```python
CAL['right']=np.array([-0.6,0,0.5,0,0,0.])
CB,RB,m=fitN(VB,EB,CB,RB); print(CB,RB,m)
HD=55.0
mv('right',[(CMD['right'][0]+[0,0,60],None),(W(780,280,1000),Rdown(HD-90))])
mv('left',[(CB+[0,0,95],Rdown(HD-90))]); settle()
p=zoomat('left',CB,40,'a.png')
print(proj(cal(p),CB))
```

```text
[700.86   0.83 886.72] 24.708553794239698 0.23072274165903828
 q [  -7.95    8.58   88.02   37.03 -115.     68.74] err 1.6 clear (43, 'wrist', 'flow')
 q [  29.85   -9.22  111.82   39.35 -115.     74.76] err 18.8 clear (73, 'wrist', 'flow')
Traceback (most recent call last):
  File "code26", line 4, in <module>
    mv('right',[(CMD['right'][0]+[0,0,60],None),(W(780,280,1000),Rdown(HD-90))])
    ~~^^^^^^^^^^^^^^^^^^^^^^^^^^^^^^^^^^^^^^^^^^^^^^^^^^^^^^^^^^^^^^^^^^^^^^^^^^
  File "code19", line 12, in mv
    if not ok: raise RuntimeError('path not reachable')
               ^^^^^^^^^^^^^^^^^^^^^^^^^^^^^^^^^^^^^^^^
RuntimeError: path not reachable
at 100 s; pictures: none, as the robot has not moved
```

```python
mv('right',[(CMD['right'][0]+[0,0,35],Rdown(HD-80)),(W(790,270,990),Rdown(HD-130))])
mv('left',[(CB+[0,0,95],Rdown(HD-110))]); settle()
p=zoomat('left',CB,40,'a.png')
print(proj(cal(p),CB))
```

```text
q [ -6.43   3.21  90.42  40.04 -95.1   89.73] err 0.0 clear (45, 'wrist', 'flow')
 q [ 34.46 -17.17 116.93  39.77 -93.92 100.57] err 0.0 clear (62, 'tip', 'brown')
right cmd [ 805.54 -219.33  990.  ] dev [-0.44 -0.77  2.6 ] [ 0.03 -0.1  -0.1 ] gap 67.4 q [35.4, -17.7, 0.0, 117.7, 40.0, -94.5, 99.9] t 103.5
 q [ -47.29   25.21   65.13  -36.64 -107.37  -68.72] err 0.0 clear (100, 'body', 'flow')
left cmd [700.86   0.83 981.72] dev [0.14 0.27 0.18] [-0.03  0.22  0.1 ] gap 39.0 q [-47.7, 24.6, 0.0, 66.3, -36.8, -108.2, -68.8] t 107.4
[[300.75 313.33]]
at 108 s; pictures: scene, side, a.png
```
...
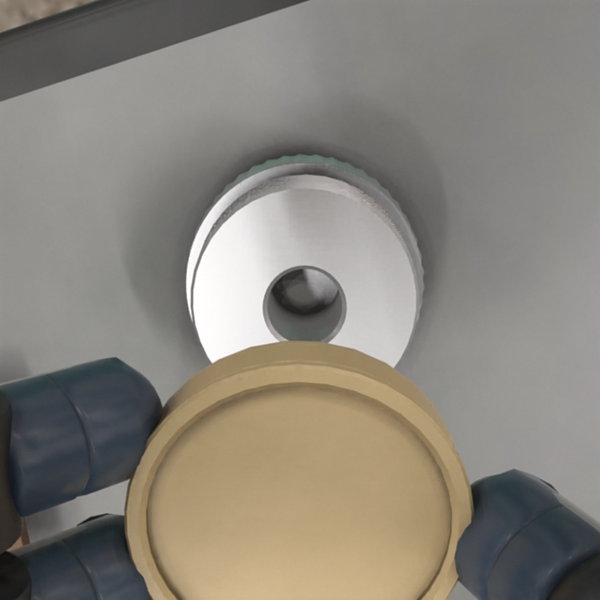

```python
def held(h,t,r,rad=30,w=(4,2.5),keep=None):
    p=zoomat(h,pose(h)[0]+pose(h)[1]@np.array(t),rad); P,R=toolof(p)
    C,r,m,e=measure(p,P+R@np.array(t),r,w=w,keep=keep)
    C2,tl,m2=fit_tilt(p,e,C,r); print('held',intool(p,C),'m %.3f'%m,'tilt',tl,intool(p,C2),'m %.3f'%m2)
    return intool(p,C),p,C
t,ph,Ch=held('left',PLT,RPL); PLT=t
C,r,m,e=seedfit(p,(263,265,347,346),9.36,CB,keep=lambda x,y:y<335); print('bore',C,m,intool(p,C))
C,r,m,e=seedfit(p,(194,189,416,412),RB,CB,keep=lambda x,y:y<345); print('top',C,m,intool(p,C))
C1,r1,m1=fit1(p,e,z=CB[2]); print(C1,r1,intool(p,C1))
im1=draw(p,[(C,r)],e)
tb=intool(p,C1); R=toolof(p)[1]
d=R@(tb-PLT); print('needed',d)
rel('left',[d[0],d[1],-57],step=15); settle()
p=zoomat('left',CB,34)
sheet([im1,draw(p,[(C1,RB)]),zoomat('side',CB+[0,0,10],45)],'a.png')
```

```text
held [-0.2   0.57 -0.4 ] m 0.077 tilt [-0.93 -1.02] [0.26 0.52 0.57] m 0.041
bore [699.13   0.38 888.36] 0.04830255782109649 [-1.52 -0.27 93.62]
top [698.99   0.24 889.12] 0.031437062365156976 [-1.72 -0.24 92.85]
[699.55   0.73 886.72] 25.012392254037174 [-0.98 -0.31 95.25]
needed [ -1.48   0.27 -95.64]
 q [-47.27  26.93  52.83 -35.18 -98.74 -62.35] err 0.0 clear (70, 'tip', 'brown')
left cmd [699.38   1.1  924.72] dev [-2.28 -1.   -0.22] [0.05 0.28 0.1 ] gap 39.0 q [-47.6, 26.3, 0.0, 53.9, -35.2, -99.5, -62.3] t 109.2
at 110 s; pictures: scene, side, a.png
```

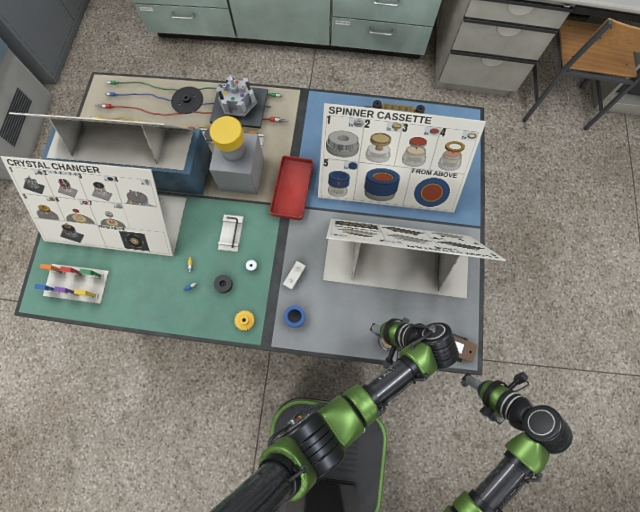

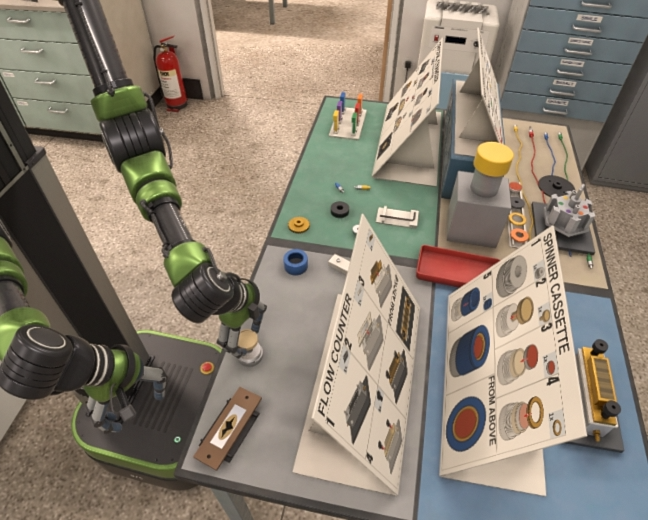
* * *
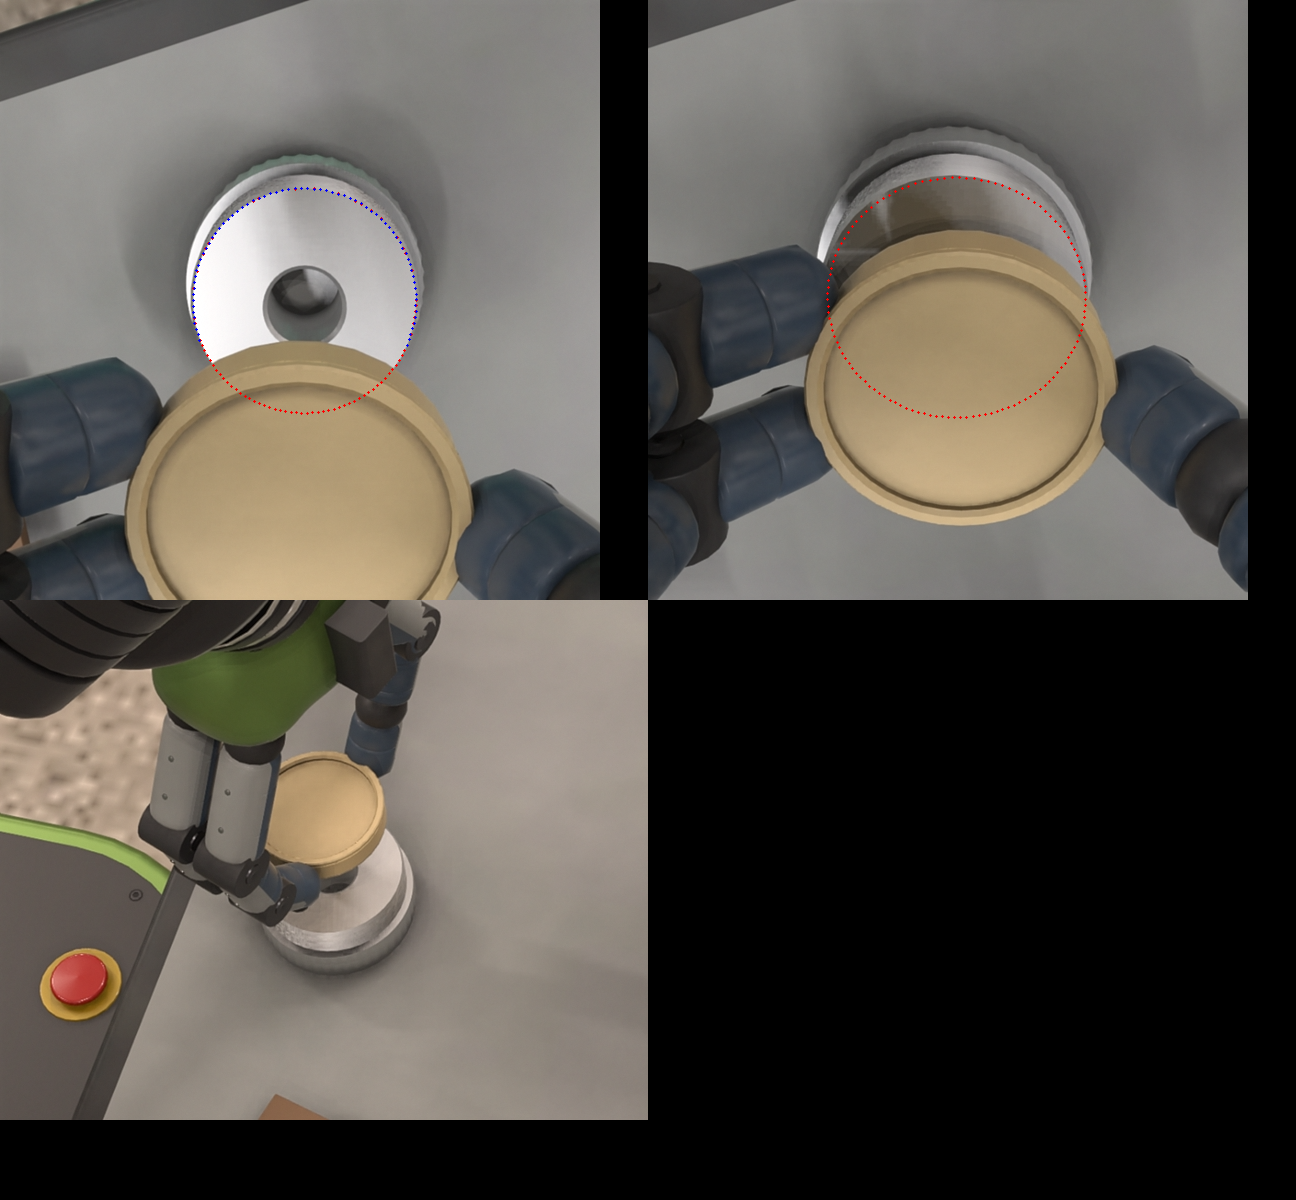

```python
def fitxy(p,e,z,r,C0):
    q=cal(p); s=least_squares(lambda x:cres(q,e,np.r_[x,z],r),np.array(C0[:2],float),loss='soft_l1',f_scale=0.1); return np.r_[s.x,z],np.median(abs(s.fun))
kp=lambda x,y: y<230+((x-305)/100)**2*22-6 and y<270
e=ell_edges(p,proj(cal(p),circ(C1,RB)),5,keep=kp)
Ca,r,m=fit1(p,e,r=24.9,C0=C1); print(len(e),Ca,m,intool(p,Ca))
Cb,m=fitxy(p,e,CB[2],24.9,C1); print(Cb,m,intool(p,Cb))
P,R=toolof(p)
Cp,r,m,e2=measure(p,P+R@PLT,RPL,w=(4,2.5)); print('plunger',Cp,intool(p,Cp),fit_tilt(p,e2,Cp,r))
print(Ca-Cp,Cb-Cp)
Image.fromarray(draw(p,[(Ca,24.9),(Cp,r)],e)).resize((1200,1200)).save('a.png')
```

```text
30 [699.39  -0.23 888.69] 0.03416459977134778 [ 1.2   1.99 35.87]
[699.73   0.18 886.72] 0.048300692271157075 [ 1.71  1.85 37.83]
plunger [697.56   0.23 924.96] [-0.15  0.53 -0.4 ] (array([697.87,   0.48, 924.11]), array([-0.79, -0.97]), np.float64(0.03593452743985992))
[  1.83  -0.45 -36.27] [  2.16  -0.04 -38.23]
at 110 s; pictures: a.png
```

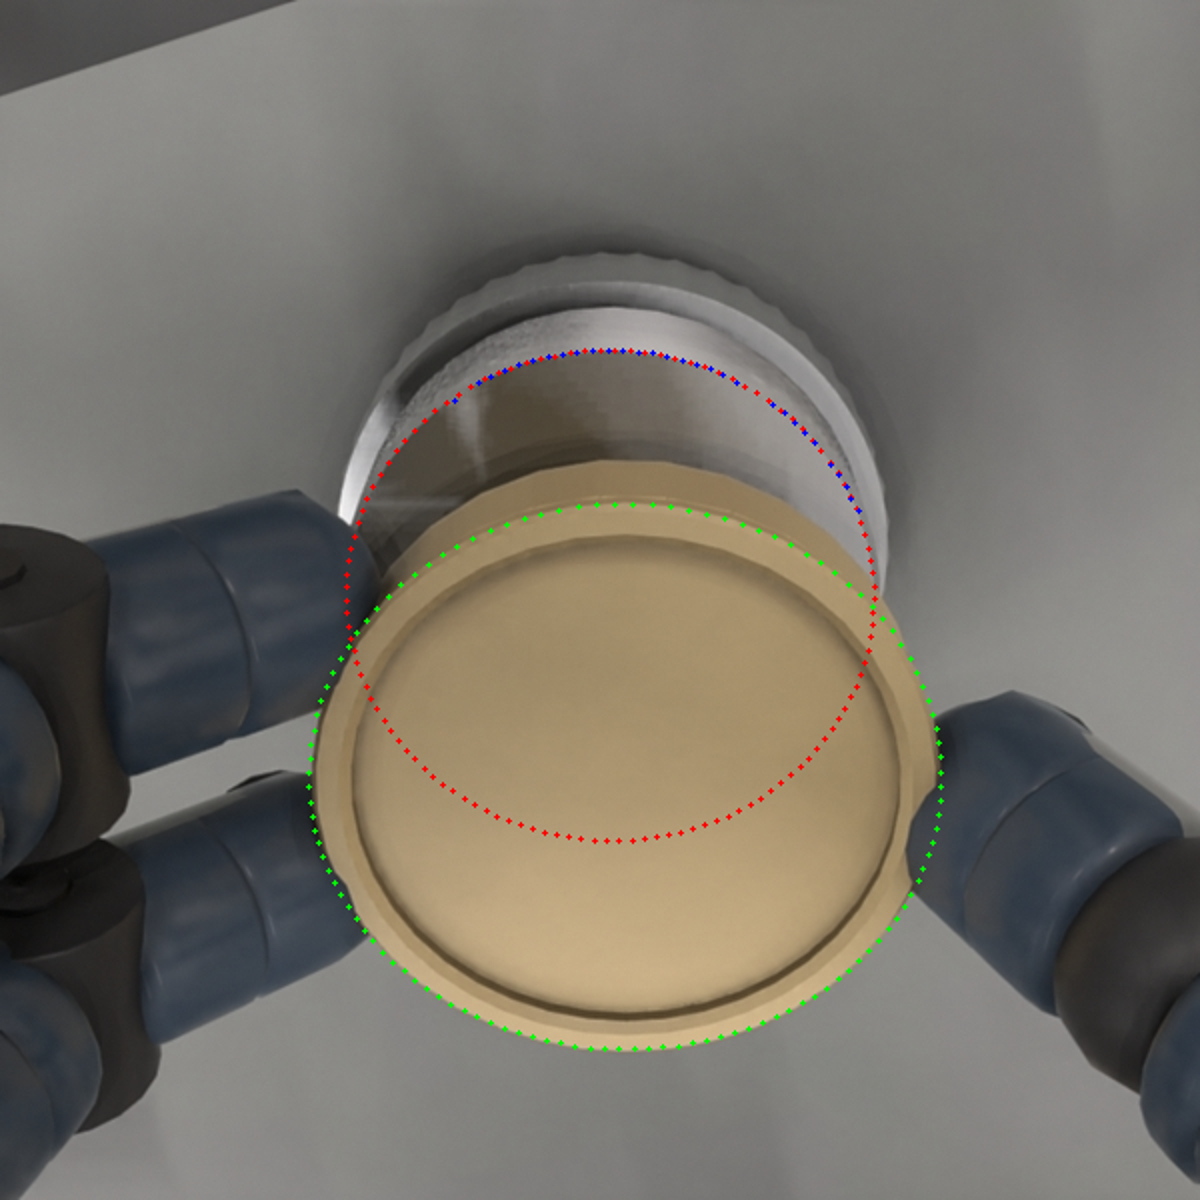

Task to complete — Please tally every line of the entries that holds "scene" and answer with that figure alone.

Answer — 2